Layton shafts Williams on key ABC demand

Jack Layton's promise to "honour the Atlantic Accord" doesn't meet one of Danny Williams key ABC demands and would deliver nothing in new federal transfers to Newfoundland and Labrador under the 2005 Williams deal with Paul Martin.

Williams is seeking to have the province's revenues from offshore oil and onshore minerals  - likely $2.0 billion this year - left out of the formula used to calculate Equalization transfers from Ottawa to the provinces.

Canadian Press gets it wrong:

Premier Danny Williams estimated the difference between the accord and the Tories' revised equalization plan was $10 billion - a sum he recently demanded Ottawa pay over 15 years.

The $10 billion number comes from the pledge made by both Stephen Harper in 2006 to drop non-renewables from Equalization. The estimated value to the province came from projections by a Memorial University economist. The actual value of the Harper 2006 promise Williams is looking for now would be considerably more given the current high prices for oil and minerals.

Harper didn't deliver in 2006.  His government instead went with a revised Equalization formula based on recommendations from an expert panel. It's that failure that ignited Williams' anger at Harper.

In 2006, Layton promised only to deliver an Equalization formula with "A better measure of fiscal capacity."

Evidence of Layton's confusion between Williams' demand and the 2005 deal is in the estimated value of the new Layton "commitment, said by Canadian Press to be worth $400 million according to NDP researchers.

Under the 2005 deal Layton referred to on Friday, the Newfoundland and Labrador provincial government will receive extra federal transfers to offset declines in Equalization coming as a result of growing oil money.  But the extra cash comes only as long as the province qualifies to receive Equalization in the first place.
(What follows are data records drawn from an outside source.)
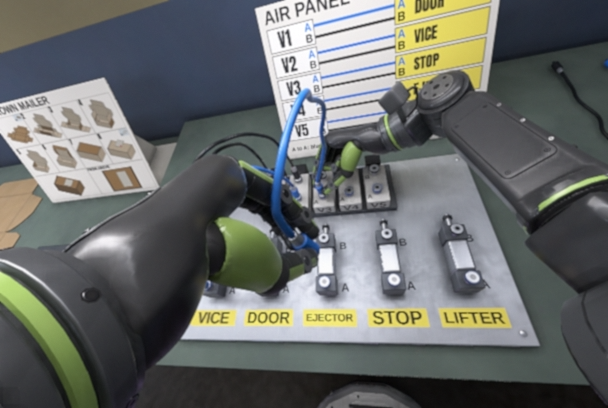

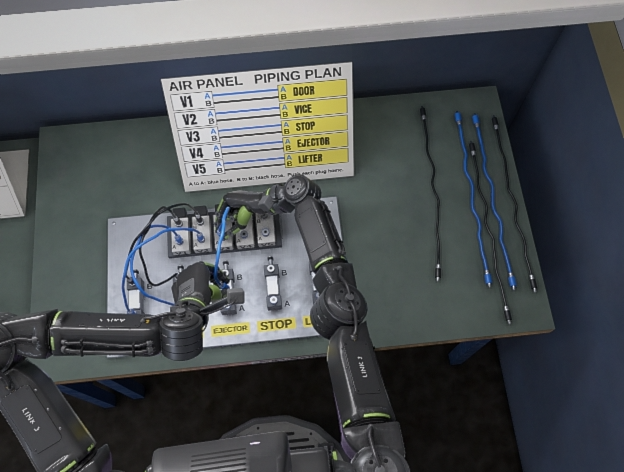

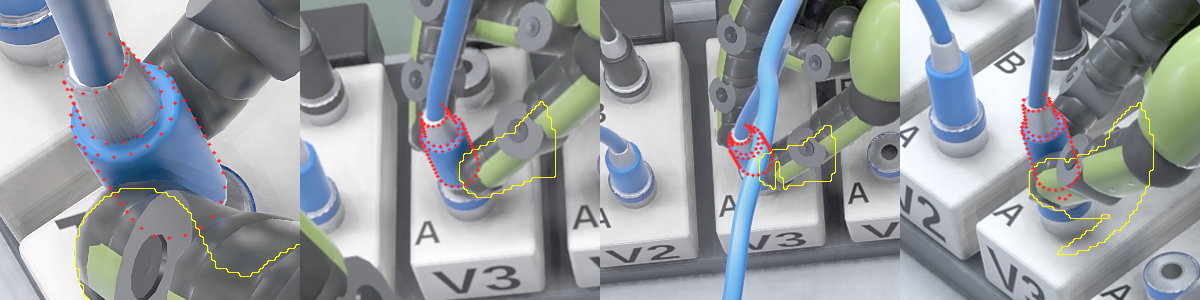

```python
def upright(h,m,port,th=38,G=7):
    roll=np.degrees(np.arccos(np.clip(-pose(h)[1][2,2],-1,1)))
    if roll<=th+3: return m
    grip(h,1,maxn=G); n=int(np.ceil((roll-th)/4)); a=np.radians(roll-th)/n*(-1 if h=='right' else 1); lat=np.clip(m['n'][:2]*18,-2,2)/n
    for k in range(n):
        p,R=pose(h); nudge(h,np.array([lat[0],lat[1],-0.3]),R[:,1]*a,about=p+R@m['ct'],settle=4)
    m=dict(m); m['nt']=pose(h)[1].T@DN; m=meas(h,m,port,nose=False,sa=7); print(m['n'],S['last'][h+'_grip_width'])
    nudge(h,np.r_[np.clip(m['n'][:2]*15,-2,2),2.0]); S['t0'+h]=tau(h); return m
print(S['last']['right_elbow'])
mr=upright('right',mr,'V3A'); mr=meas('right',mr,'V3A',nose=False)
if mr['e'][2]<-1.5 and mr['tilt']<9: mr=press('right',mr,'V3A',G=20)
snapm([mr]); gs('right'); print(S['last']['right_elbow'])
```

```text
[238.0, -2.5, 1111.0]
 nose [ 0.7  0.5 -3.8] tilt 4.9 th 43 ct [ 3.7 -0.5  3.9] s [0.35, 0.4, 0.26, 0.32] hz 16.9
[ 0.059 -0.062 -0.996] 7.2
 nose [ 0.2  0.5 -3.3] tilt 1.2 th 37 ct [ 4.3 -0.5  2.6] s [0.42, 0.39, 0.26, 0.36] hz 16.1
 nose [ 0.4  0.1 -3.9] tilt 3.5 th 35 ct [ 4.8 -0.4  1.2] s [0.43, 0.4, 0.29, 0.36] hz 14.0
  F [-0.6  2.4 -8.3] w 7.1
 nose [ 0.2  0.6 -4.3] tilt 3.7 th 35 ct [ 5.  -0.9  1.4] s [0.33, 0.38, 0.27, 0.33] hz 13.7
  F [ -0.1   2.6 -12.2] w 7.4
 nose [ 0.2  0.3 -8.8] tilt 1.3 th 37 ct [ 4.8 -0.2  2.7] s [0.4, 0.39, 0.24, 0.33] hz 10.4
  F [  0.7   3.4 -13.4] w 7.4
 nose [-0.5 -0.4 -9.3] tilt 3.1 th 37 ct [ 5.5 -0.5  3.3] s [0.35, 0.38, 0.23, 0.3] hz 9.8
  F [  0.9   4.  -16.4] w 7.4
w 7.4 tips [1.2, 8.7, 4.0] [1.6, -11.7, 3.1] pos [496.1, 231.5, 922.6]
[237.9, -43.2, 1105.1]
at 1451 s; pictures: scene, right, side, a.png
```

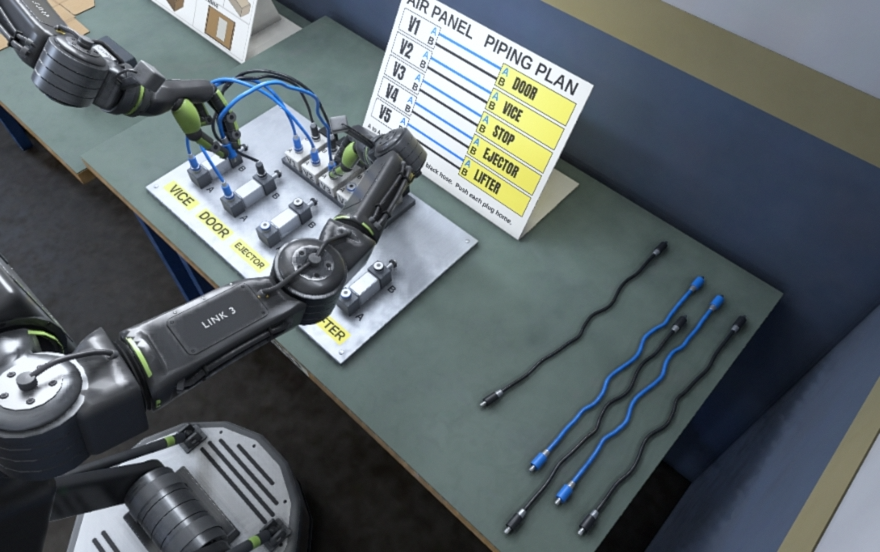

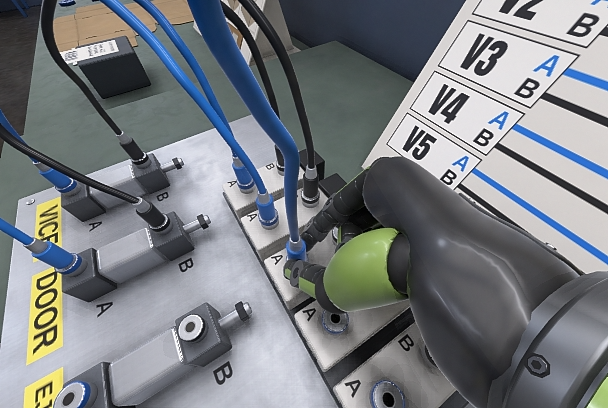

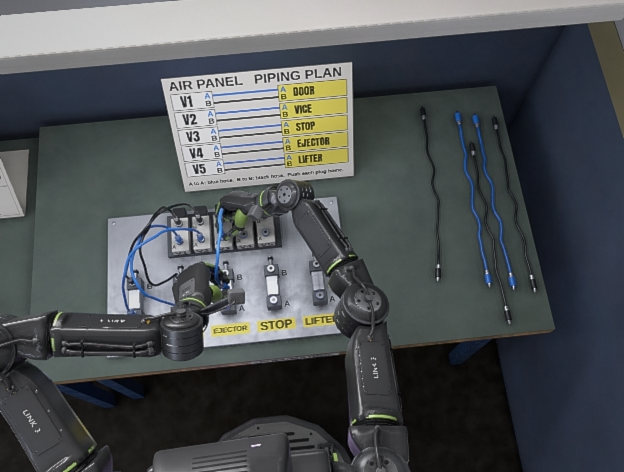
The provincial government won't qualify for the federal transfer this year, hence it won't be entitled to cash under the 2005 deal. 

Layton's commitment won't actually involve any new cash transfers either.

As part of the 2005 deal, Newfoundland and Labrador received an advance payment - essentially a credit against future earnings under the deal. That money won't be completely exhausted this year by the time the province goes off Equalization.  The credit in the account is considerably more than $400 million.

-srbp-

10 October 2007

The best of both worlds for NS

The Government of Canada and the Government of Nova Scotia today reached a deal to settle a dispute over the 2005 offshore equalization offset payments deal.

Under the deal, Nova Scotia will be able to chose either the O'Brien formula with a cap or the Equalization formula as it existed in 2005, whichever delivers more cash to the provincial government.

The agreement is similar in principle to an arrangement reached by the federal government and the Government of Newfoundland and Labrador in the early 1990s in order to maximize equalization and offsets available to the province.

Danny Williams dismissed the agreement as saying "yes to less."

He's wrong.

The ability to toggle back and forth between the two formulas means the Nova Scotia government can always choose the mechanism that will deliver the most cash. Under the federal 2007 budget, Nova Scotia would have been required to switch from the existing formula to the amended O'Brien arrangement with no ability to change, even if the original agreement proved more lucrative.

The agreement works to Nova Scotia's advantage since the province is not forecast to become a "have" province before the expiration of the deal and therefore qualifies for both equalization and the 2005 bonus payments. By contrast, Newfoundland and Labrador will cease to qualify for equalization - and by definition become a "have" province - within the next two years. That change is due entirely to the performance of the provincial economy, especially oil and gas deals signed long before Williams became premier.

The 2005 agreement delivered a single $2.0 billion advance payment. No additional money has been received since the original cheque, despite false claims by the province's finance minister that the current budget contains money from the 2005 offshore deal. The provincial government merely draws down against the advance each year based on a calculation of what the province is entitled to receive. The figures in the budget represent an accounting practice, not new money.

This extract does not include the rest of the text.